I have a 2D array x of shape (48, 7), and a 4D array T of shape (48, 7, 48, 7). When I multiply x * T, python broadcasts the dimensions, but not in the way I expected (actually, I don´t understand how it is broadcasting). The following loop would achieve what I want:
for i in range(48):
for j in range(7):
Tx[i, j, :, :] = x[i, j] * T[i, j, :, :]
Where Tx is an array of shape (48, 7, 48, 7). My question is, is there a way to achieve the same result using broadcasting?

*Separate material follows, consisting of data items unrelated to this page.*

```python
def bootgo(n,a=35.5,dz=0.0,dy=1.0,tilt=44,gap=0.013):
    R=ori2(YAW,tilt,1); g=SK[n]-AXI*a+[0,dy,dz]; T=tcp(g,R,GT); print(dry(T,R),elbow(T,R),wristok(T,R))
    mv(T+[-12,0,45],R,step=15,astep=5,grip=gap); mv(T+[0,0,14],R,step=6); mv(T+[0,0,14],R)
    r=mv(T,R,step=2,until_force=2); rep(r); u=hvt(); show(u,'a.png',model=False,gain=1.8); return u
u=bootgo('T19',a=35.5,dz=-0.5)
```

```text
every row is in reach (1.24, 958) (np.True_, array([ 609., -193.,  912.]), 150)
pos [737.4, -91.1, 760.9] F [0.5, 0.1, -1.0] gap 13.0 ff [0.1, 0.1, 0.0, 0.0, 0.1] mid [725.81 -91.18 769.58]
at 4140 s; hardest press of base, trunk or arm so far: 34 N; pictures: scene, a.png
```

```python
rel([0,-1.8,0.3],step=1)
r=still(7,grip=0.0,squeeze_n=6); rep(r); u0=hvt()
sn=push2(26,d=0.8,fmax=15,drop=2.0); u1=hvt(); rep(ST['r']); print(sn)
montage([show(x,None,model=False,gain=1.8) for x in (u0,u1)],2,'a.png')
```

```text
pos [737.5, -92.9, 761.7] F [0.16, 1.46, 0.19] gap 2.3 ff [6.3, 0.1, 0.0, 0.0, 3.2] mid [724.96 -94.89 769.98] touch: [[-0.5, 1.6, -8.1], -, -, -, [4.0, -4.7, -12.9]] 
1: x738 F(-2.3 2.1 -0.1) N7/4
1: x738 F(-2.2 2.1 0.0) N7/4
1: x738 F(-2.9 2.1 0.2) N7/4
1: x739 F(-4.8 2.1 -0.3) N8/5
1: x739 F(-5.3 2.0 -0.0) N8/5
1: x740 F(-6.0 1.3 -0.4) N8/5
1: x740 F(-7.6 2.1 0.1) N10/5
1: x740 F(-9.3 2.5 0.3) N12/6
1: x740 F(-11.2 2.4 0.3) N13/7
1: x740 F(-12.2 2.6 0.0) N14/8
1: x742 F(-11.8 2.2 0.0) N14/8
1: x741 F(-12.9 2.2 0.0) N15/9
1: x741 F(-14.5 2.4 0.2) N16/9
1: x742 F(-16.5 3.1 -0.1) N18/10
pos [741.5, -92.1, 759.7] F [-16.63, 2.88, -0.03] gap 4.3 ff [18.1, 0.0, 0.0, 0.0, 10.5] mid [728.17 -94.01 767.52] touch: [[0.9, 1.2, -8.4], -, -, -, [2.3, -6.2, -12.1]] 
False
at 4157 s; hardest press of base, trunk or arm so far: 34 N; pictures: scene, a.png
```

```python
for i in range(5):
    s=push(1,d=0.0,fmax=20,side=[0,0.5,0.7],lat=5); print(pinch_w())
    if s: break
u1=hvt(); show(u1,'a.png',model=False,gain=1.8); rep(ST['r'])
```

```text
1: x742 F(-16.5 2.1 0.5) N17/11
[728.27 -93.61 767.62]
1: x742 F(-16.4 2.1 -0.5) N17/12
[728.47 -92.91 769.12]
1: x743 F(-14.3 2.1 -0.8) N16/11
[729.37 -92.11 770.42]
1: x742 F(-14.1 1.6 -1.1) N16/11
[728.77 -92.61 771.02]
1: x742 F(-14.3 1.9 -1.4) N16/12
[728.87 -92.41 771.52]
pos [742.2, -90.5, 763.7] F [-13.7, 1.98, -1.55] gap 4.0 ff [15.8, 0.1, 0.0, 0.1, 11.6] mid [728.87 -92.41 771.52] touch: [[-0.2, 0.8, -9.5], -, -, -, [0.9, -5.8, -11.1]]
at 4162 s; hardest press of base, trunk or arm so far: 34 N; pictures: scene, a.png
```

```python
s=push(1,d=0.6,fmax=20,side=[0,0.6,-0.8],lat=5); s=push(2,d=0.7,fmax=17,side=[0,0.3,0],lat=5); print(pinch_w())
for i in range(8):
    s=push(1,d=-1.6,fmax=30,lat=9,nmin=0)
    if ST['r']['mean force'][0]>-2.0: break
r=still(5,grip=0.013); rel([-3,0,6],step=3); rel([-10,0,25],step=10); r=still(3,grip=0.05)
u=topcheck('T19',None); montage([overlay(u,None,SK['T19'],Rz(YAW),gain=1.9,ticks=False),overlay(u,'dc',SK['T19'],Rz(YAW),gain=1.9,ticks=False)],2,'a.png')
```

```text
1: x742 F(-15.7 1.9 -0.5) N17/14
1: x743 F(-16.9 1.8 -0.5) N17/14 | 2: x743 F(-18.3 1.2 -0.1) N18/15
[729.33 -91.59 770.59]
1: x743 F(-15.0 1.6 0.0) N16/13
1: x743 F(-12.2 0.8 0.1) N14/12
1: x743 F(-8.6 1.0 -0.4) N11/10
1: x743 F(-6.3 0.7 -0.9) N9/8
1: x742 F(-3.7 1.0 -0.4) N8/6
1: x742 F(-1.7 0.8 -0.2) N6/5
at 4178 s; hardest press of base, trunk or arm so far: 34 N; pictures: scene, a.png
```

CodePudding user response:
Broadcasting aligns trailing dimensions. In other words, x * Tx is doing this:
for i in range(48):
for j in range(7):
Tx[:, :, i, j] = x[i, j] * T[:, :, i, j]
To get the leading dimensions to line up, add unit dimensions to x:
Tx = x[..., None, None] * T
Alternatively, you can use np.einsum to specify the dimensions explicitly:
Tx = np.einsum('ij,ij...->ij...', x, T)
CodePudding user response:
I found the solution,
Python broadcast from the rightmost dimmesion and works it's way to the left (https://numpy.org/doc/stable/user/basics.broadcasting.html#:~:text=When operating on two arrays, NumPy compares their shapes element-wise. It starts with the trailing (i.e. rightmost) dimensions and works its way left.).
By transposing the first two dimmesions and the last two dimmensions:
T = np.transpose(T, (2,3,0,1))
Then it would broadcast the way I expected, after that the resulting array can be transposed again to recover the original shape.